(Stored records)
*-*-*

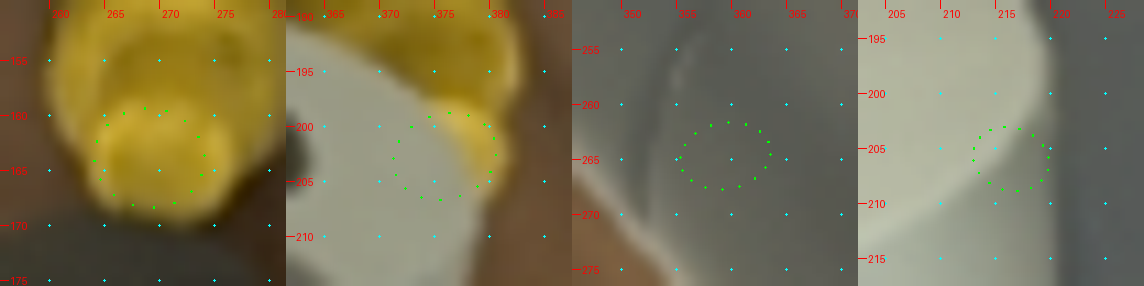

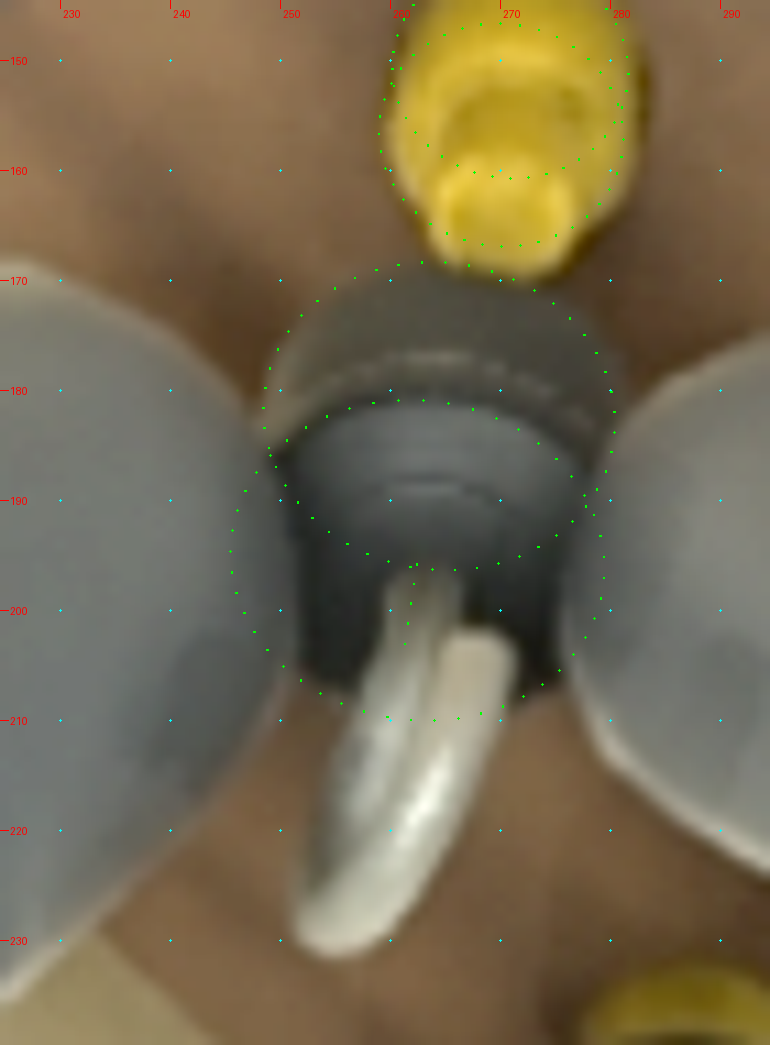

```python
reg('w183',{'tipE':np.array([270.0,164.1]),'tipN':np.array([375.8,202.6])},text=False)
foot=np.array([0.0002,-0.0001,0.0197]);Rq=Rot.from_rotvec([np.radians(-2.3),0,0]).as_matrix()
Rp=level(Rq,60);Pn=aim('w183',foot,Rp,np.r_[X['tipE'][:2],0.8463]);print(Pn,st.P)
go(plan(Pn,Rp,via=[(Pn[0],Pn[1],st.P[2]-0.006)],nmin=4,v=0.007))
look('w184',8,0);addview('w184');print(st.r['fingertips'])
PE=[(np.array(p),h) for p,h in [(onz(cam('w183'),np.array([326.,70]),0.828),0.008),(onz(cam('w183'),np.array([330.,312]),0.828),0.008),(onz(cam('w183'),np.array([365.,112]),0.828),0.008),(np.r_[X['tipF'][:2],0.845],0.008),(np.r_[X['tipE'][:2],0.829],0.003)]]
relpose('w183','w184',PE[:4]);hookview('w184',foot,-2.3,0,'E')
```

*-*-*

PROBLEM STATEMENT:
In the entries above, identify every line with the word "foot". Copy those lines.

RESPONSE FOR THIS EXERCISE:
foot=np.array([0.0002,-0.0001,0.0197]);Rq=Rot.from_rotvec([np.radians(-2.3),0,0]).as_matrix()
Rp=level(Rq,60);Pn=aim('w183',foot,Rp,np.r_[X['tipE'][:2],0.8463]);print(Pn,st.P)
relpose('w183','w184',PE[:4]);hookview('w184',foot,-2.3,0,'E')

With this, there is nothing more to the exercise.